Gone are the days where doing high intensity, high impact training was the only way to workout. Low impact cardio workouts are one of the best ways to stay in shape while being kind to your mind and body. While high impact cardio and intense weight training is okay for some of your workouts, they shouldn’t be all you focus on in your fitness routine. Low impact cardio is great for everyone and should be in your regular workout rotation for a well-rounded fitness plan. Here are our favourite workouts!
What Are Low Impact Cardio Workouts?
Low impact cardio workouts raise your heart rate while minimizing the impact on your joints. They’re easy on your body and are a great way to stay active without worrying too much about injuries. Low impact is defined as any activity where one foot stays on the ground at all times, like walking or yoga, and also includes workouts like swimming, rowing and cycling. These workouts are perfect whether you exercise regularly or are just getting started with your fitness journey.
Low impact cardio shouldn’t be confused with low intensity workouts. With low impact cardio workouts, you still break a sweat and elevate your heart rate, but the workouts are joint-friendly. As a comparison, high impact cardio workouts include activities like running and burpees, which involve lots of jumping and high impact on your joints. Low impact exercises are still great for cardio conditioning, getting your heart pumping and working hard.
What Are the Benefits of Low Impact Cardio Workouts?
- Burn calories and help maintain a healthy weight
- Reduce your risk of injury
- Improve your flexibility and balance
- Good for your heart
- Gentle on your joints
- Put less stress on your body
- Boost your metabolism
- Boost your mood and energy
- Reduce anxiety and depression
- Help relieve stress
5 Low Impact Cardio Workout Essentials to Invest In
1. Light dumbbells to add to your walks or stationary bike workouts.
2. Ankle weights for walking and stair climbing.
3.Yoga mat for at home yoga and Pilates workouts.
4. Punching bag set for your boxing exercises.
5. Resistance bands to add a challenge to your low impact cardio workouts.
10 Low Impact Cardio Workouts
1. Pilates
Pilates is one of the most popular low impact cardio workouts. It helps you tone up, build lean muscle, and improves your posture and stability. Pilates may not have you working at maximum intensity, but you’re still able to burn a considerable amount of calories and get your heart rate up. It’s a great way to tone up and maintain a healthy weight!
2. Boxing
Boxing is an awesome full body, low impact workout.

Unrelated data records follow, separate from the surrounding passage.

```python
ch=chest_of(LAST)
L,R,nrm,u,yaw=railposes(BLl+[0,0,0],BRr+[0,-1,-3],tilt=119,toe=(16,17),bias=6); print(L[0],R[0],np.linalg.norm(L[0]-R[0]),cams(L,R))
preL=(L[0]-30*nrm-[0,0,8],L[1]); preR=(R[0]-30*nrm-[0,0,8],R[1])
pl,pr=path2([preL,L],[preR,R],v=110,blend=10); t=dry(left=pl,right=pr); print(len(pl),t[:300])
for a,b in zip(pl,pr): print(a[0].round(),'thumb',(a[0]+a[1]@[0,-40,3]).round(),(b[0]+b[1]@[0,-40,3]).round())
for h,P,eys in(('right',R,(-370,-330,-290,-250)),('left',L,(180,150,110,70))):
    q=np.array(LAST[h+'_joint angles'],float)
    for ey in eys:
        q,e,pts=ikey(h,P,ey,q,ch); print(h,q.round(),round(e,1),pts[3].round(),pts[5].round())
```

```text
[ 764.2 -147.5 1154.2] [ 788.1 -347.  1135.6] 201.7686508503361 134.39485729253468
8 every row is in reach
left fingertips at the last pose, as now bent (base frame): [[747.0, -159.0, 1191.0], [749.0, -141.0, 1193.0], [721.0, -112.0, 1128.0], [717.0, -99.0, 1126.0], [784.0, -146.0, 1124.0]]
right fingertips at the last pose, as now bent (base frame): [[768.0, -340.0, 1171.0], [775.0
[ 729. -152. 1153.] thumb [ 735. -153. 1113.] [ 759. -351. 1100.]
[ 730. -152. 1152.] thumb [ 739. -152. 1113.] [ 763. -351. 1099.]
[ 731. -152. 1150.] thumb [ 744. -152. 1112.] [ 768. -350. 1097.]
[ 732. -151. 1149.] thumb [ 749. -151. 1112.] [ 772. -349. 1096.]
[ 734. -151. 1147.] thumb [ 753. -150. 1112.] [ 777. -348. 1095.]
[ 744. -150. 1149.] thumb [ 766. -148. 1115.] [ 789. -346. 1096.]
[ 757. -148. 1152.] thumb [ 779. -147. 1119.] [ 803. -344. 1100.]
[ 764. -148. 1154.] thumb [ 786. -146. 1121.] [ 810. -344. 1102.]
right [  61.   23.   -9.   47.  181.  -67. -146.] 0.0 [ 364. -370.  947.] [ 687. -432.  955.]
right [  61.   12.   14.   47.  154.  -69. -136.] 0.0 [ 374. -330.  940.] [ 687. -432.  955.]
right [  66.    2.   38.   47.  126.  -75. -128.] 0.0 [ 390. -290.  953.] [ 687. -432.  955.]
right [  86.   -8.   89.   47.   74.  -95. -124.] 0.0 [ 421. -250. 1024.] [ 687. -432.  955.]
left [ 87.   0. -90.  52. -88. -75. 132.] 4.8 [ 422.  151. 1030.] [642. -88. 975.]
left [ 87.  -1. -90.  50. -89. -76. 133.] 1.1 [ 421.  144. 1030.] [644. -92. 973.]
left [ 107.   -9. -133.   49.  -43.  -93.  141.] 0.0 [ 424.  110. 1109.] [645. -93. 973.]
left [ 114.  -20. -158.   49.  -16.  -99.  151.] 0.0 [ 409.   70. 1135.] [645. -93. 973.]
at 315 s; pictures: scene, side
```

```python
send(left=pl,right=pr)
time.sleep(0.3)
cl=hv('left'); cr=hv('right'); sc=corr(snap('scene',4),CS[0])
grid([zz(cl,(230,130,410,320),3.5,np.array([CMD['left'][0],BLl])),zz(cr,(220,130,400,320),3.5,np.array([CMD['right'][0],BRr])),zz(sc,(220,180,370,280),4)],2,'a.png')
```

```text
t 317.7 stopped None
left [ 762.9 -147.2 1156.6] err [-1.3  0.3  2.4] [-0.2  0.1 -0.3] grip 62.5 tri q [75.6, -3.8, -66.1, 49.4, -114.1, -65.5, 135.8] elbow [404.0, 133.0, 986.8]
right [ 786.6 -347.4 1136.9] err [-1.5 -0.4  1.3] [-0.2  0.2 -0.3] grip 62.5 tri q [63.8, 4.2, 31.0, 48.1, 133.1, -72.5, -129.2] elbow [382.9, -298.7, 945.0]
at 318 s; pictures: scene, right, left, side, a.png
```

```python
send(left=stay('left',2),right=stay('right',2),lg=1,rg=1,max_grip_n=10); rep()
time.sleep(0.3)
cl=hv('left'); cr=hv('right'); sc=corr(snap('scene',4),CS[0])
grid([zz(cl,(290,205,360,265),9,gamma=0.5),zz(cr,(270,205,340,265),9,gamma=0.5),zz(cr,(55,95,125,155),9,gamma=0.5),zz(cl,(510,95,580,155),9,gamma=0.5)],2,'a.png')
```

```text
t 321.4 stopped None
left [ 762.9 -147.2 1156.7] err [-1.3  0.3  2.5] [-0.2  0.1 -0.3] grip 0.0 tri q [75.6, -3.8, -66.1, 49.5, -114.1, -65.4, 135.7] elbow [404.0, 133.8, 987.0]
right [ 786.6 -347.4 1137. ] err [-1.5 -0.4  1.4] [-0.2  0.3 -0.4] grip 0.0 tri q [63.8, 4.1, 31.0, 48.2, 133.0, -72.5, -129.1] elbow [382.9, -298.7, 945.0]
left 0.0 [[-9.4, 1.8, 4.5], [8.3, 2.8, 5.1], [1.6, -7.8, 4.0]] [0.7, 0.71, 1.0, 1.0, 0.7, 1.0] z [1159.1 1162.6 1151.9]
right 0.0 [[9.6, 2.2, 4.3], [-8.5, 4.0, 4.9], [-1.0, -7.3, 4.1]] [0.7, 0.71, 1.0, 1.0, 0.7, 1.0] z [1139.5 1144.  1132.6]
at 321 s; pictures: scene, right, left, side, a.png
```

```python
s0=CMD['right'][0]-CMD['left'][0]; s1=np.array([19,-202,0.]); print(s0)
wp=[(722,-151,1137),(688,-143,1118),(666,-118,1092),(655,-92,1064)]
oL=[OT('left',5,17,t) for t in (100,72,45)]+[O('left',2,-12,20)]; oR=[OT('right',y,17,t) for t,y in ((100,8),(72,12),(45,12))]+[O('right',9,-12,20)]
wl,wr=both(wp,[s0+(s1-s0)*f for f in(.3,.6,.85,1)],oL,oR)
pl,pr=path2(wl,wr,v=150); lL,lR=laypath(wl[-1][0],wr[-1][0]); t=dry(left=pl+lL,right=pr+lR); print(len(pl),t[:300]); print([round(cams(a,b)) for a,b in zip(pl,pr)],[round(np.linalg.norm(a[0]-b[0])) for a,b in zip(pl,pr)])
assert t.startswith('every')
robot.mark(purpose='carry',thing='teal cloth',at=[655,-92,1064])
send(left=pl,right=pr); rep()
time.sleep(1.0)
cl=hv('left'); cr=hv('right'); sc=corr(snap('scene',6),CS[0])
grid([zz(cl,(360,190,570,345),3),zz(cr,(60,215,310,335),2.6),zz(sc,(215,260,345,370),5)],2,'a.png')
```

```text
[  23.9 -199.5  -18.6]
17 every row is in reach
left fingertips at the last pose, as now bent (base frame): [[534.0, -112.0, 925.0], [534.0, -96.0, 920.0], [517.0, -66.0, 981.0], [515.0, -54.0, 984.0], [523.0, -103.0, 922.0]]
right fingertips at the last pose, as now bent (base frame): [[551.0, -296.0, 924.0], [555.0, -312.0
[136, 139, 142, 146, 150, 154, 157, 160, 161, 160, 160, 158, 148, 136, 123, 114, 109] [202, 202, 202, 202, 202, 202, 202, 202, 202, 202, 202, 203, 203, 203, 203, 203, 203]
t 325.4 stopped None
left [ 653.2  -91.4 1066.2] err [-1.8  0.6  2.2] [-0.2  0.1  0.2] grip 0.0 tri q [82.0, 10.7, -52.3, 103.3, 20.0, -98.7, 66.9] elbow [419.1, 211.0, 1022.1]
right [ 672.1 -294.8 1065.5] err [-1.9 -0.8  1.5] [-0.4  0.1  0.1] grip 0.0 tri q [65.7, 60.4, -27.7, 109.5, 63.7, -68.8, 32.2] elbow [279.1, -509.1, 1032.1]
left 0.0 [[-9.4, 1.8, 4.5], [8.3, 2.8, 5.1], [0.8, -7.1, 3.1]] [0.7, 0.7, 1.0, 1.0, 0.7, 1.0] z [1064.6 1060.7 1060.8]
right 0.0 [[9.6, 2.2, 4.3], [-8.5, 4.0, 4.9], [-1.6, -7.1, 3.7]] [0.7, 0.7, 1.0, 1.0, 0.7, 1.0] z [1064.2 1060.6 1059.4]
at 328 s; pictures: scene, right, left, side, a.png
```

Thanks to the quick, explosive movements, it works all the major muscles and it’s an amazing way to sculpt your muscles and strengthen your core. It will definitely get your heart pumping and cardio system revved up and you can do it with or without a punching bag set.
3. Power Yoga
Yoga is another great low impact cardio workout, as long as you keep moving and your heart rate remains elevated throughout your practice. Power yoga, ashtanga or vinyasa yoga will get your heart pumping while building strength, increasing mobility and improving your balance. Yoga is also known for its mental benefits, helping you manage stress and boosting your mood.
4. Cycling
With cycling you can get your heart rate up with virtually no impact on your joints. Whether you use an indoor stationary bike or take your bike for a ride outside, cycling builds strength, burns body fat and decreases stress levels. For more of a cardio workout, try cycling faster or climbing more hills to raise your heart rate.
5. Rowing
Using the rowing machine at the gym works your arms, back, legs and core. It’s a full body, low impact cardio workout that will help you build strength and endurance the more you do it. It’s great for your heart and lungs and is suitable for all fitness levels, too!
6. Walking
Walking is one of the best ways to get some fresh air and get yourself moving. It’s low intensity and low impact cardio, but since you can set the pace, you can build the intensity by walking hills and speeding up your pace. Walking is great for your mental health, increases energy levels and improves your cardio.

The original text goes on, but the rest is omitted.